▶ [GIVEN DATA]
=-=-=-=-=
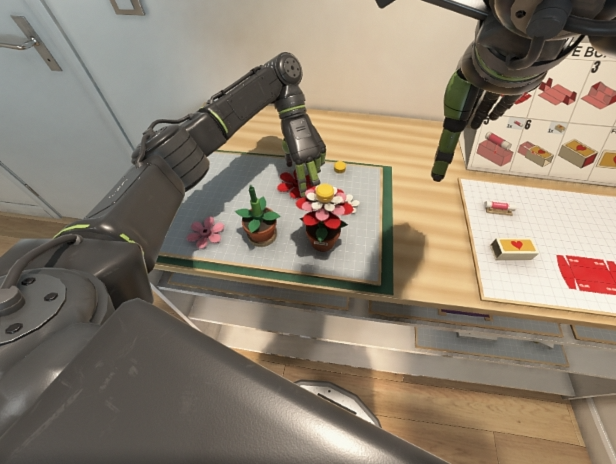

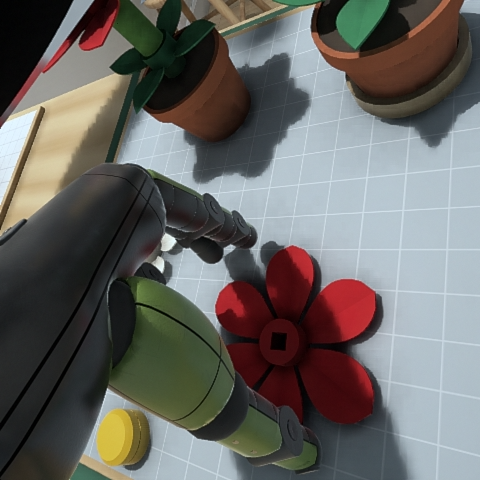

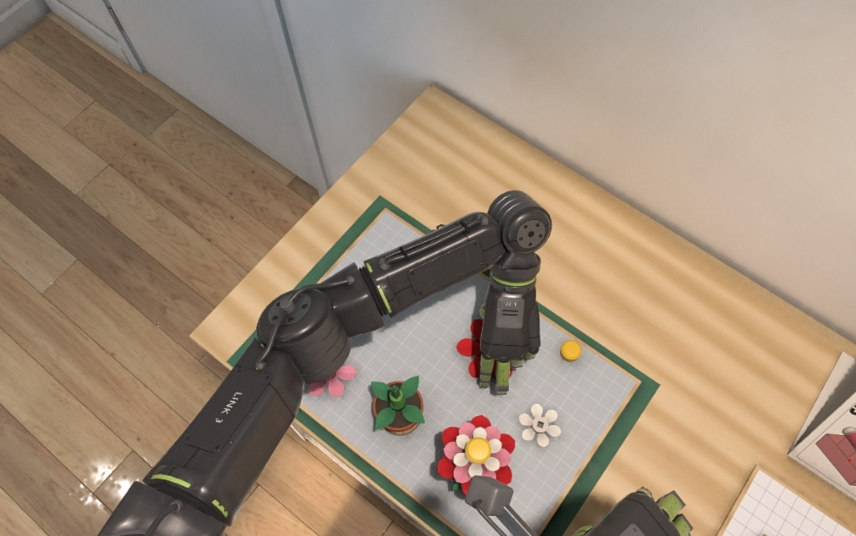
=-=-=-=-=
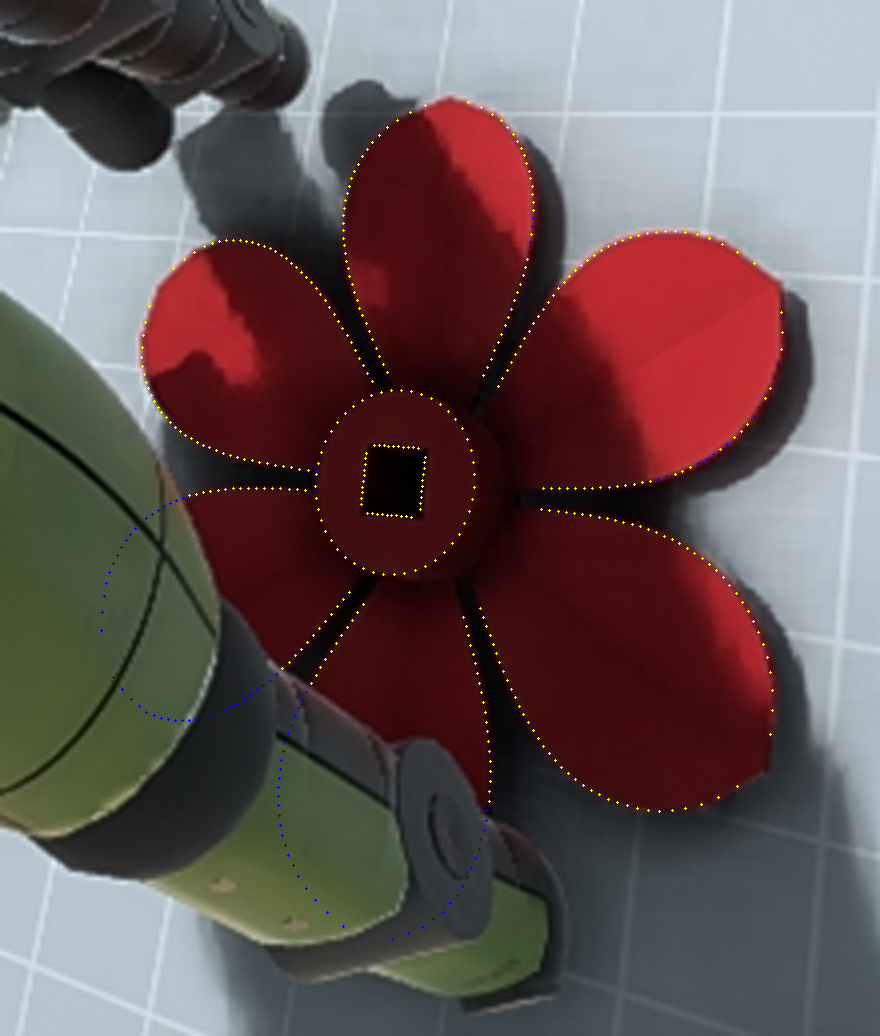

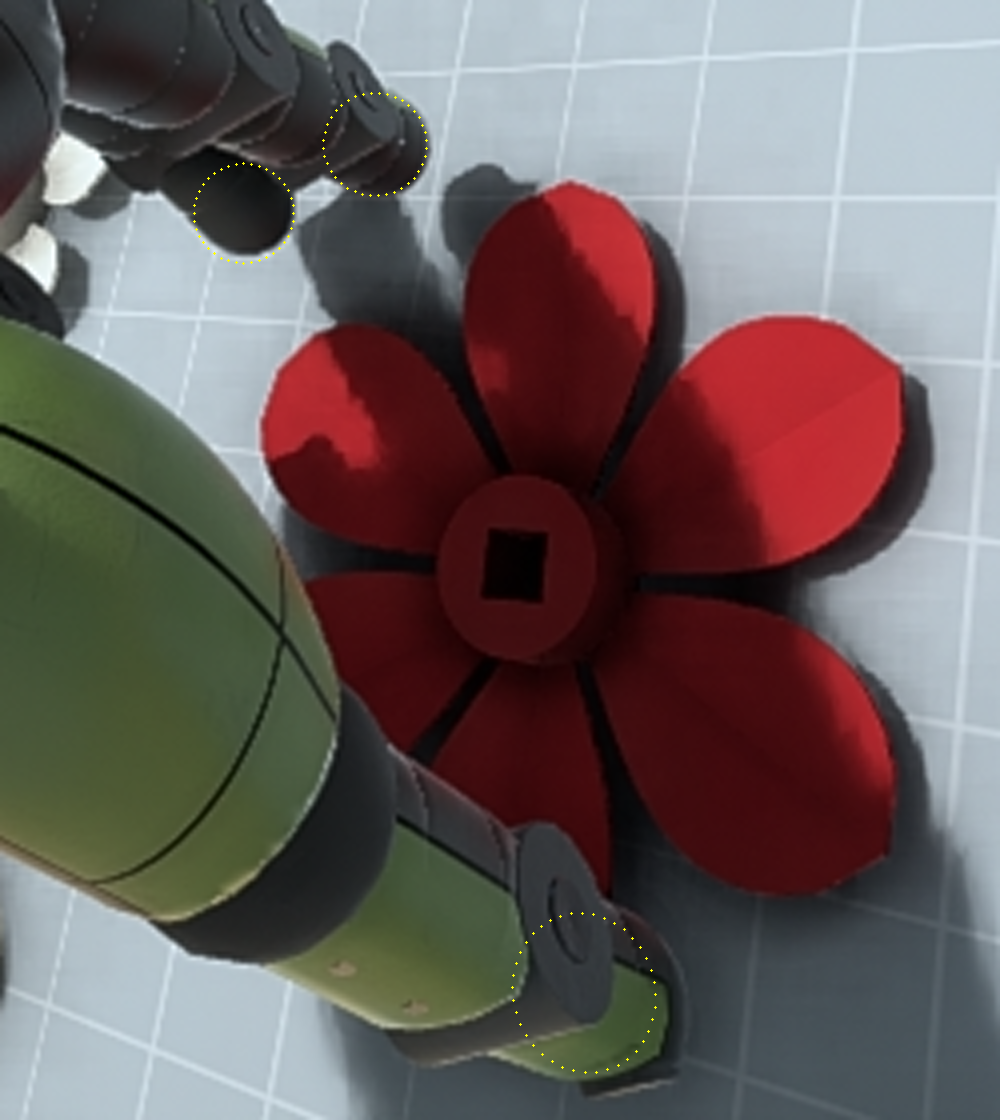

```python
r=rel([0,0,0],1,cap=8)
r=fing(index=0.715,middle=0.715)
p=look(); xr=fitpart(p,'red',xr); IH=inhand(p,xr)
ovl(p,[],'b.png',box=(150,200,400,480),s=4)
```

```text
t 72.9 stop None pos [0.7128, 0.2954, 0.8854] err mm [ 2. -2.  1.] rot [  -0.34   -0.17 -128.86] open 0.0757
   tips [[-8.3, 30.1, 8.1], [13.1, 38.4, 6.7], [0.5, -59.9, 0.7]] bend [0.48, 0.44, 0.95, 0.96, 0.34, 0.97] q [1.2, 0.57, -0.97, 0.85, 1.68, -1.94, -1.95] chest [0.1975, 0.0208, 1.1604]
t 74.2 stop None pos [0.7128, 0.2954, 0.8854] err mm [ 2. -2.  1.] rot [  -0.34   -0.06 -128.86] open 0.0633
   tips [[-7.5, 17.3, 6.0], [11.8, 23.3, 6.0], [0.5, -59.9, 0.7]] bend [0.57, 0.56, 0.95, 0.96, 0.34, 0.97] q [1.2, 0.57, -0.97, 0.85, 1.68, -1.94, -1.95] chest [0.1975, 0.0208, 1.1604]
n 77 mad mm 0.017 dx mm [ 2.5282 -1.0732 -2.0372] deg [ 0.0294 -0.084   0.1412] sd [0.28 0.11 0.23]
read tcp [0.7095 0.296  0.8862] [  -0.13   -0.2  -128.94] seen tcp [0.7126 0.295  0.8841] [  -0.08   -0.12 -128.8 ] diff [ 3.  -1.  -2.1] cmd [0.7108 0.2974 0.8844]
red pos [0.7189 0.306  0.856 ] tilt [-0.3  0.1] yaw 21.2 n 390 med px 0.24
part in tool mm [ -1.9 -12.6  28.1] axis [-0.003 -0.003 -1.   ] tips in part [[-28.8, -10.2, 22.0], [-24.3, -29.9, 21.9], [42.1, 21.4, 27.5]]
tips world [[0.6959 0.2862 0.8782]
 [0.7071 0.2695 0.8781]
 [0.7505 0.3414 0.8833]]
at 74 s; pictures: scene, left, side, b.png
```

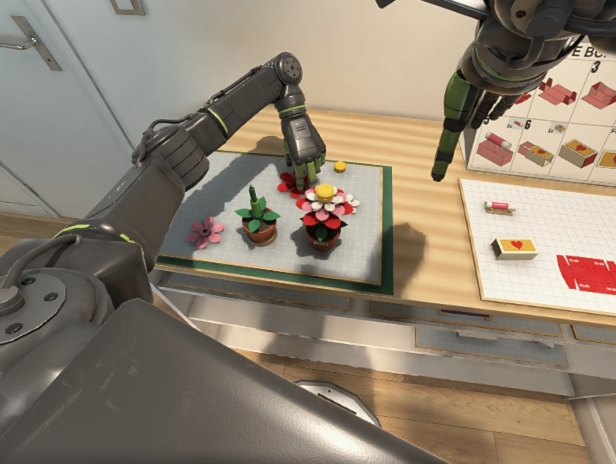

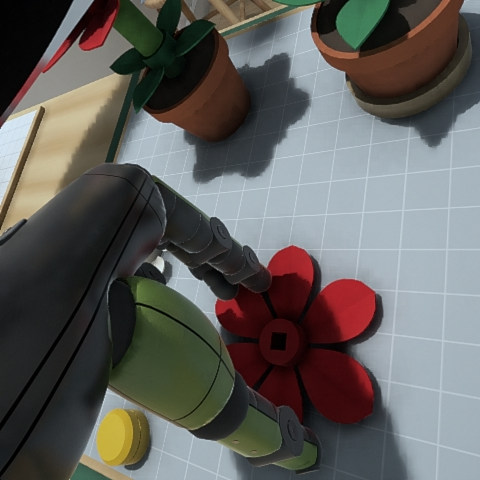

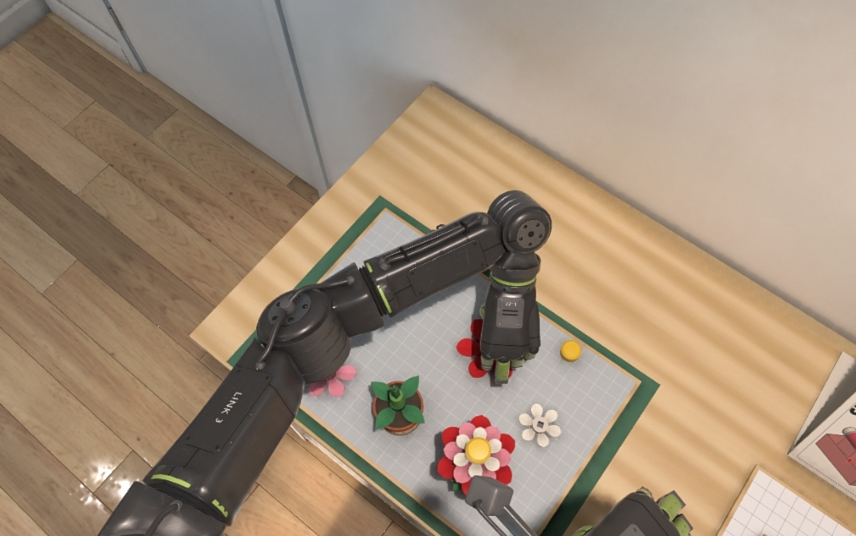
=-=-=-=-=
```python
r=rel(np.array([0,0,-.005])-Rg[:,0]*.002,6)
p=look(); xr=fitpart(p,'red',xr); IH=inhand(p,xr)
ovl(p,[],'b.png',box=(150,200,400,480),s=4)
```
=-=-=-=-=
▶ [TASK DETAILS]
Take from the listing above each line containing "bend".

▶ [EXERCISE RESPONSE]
   tips [[-8.3, 30.1, 8.1], [13.1, 38.4, 6.7], [0.5, -59.9, 0.7]] bend [0.48, 0.44, 0.95, 0.96, 0.34, 0.97] q [1.2, 0.57, -0.97, 0.85, 1.68, -1.94, -1.95] chest [0.1975, 0.0208, 1.1604]
   tips [[-7.5, 17.3, 6.0], [11.8, 23.3, 6.0], [0.5, -59.9, 0.7]] bend [0.57, 0.56, 0.95, 0.96, 0.34, 0.97] q [1.2, 0.57, -0.97, 0.85, 1.68, -1.94, -1.95] chest [0.1975, 0.0208, 1.1604]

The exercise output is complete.